In the production of a branched-butyl methacrylate-containing polymer suitable reaction conditions typically include a reaction temperature from -80°C to 80°C with the lower portion of that range being preferred for polymerisation of sec-butyl methacrylate and the higher portion of the range being preferred for t-butyl methacrylate. The polymerisation pressure is sufficient to maintain the reaction mixture in a liquid phase, typically up to 5 atmospheres. The star polymers are hydrogenated to reduce the extent of unsaturation in the aliphatic portion of the polymer. A number of catalysts, particularly transition metal catalysts, are capable of hydrogenating the aliphatic unsaturation of the star polymers. It is preferred to employ a "homogeneous" catalyst formed from a soluble nickel compound and a trialkylaluminum. Nickel naphthenate or nickel octoate is a preferred nickel salt.

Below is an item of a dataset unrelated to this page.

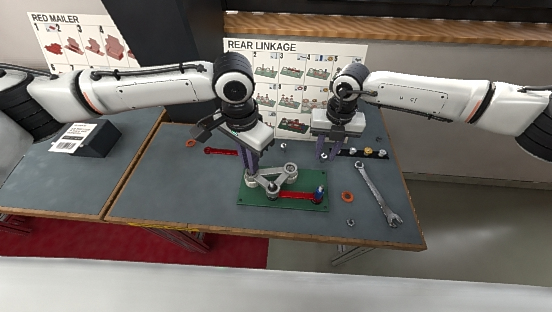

Although this catalyst system is one of the catalysts conventionally employed for selective hydrogenation in the presence of aromatic groups, other "conventional" catalysts are not suitable

for hydrogenation of the conjugated alkadienes in the ester containing polymers.

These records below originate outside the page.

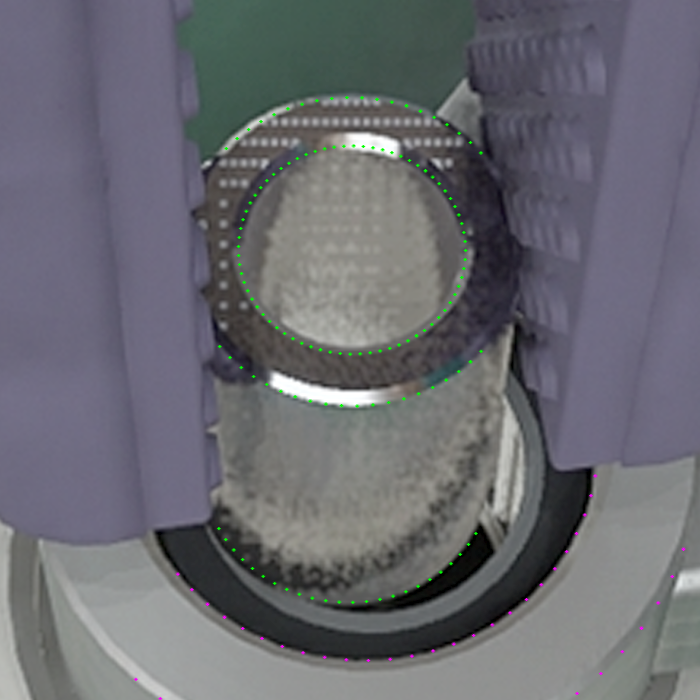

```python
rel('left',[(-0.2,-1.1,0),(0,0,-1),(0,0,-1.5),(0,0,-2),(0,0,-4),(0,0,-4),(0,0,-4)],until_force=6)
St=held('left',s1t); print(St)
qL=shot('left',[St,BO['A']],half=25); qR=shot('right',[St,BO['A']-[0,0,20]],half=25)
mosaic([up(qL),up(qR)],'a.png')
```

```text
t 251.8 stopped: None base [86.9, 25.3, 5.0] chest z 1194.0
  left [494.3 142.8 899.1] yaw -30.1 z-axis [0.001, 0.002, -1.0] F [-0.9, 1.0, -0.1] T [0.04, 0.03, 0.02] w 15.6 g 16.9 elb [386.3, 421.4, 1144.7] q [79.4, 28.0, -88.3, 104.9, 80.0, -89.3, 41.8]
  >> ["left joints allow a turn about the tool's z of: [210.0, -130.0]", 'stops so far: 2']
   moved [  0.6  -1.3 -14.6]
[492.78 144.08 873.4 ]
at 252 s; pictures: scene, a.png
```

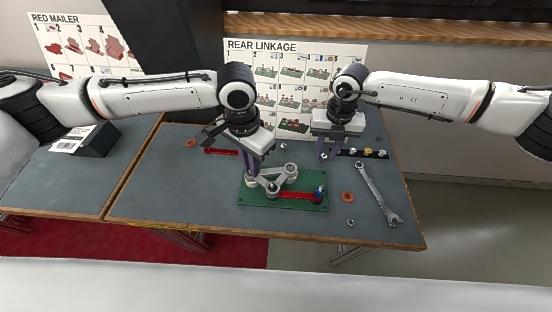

In the hydrogenation process, the base polymer is reacted in situ, or if isolated is dissolved in a suitable solvent such as cyclohexane or a cyclohexane-ether mixture and the resulting solution is contacted with hydrogen gas in the presence of the homogeneous nickel catalyst. Hydrogenation suitably takes place at temperatures from 25°C to 150°C and hydrogen pressures from 2 atm to 69 at . Hydrogenation is considered to be complete when at least 90%, preferably at least 98%, of the carbon-carbon unsaturation of the aliphatic portion of the base polymer has been saturated, as can be determined by nuclear magnetic resonance spectroscopy.

The hydrogenated star polymer is then recovered by conventional procedures such as washing with aqueous acid to remove catalyst residues, solvent removal, or addition of a non-solvent to coagulate the polymer. A typical non-solvent for this purpose is aqueous methanol.

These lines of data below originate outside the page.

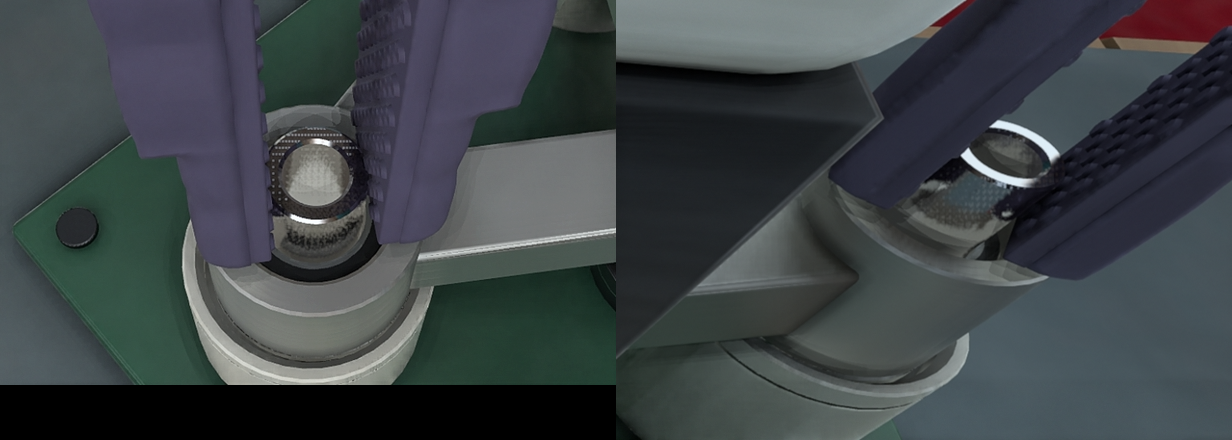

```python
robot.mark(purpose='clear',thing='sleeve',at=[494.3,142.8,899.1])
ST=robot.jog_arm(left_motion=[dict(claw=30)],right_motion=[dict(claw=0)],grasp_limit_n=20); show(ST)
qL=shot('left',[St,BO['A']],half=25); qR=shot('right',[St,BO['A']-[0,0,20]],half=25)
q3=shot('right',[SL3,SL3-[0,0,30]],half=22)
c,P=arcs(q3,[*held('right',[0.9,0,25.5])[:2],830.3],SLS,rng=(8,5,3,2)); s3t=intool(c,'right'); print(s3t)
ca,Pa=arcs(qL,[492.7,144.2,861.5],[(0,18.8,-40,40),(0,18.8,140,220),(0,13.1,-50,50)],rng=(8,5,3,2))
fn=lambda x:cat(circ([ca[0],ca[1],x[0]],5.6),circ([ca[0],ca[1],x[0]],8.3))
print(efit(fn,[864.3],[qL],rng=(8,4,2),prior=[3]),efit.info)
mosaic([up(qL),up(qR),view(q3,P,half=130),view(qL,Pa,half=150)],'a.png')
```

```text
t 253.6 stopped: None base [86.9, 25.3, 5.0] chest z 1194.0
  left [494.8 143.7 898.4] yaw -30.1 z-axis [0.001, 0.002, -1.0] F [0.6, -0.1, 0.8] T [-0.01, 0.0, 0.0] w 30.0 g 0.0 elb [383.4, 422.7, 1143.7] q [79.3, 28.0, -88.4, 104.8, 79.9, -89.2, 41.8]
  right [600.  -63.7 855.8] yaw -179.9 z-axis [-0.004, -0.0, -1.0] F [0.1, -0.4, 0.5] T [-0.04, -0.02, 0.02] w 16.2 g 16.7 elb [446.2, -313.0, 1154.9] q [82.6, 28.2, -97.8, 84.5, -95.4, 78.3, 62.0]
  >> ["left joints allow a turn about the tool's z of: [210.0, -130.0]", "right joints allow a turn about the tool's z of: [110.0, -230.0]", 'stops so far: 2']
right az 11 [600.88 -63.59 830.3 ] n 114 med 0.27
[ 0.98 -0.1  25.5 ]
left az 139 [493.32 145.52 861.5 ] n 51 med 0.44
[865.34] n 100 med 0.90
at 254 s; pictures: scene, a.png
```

The star polymer is reacted with an amine after forming an acidified concentrate of the star polymer in a lubricating oil. Concentrates of polymeric viscosity index improvers are frequently sold to simplify the formulation of commercial lubricating oils. Amidation of the star polymer after formation of the acidified concentrate can be readily done by the formulator of the lubricating oil using any compatible amine. The star polymer is suitably dissolved in a lubricating oil at a temperature of 120°C or more to form a concentrate having from 3% to 30% by weight of the star polymer. The ester groups of the methacrylate units are then saponified to carboxylic acid groups by reaction with an acid catalyst, e.g. p-toluenesulphonic acid, or another suitable strong organic acid.

Suitably, the amount of acid catalyst used is such that more than 75% of the methacrylate ester groups are saponified to carboxylic acid groups. Preferably, at least 50% and more preferably at least 90% of the ester groups are saponified to carboxylic acid groups.

Usually, only a small amount of acid catalyst needs to be used as will be understood by the skilled person. The carboxylic acid groups then readily react with the amine at elevated temperature (e.g. 120°C) to form the ammonium salt. The concentrate is then heated to a temperature of between 140 to 180°C for between 0.1 and 45 minutes to convert the ammonium salt to the amide or imide form. Preferably, the amine is reacted at a temperature of between 160 to 180°C for between 0.1 and 30 minutes.

Enough amine is added to the concentrate to ensure that at least 80%, preferably at least 90% of the carboxylic acid groups are converted to amine or imide groups. Suitable amines are alkyl or aryl amines containing from 1 to 10 nitrogen atoms having at least one primary or secondary amine site. The preferred amines are primary amines having the structure R-NH2 as described in column 3, lines 32-62, of United States Patent No. 4,246,374 which disclosure is hereby incorporated by reference. The most preferred primary amine is N,N-diethylaminopropylamine (DAP) .

The preferred amines may contain secondary or tertiary amines. Additional amines include, but are not limited to, N,N-dimethylpropylamine, triethylene tetramine, aniline, and tertaethylenepentamine.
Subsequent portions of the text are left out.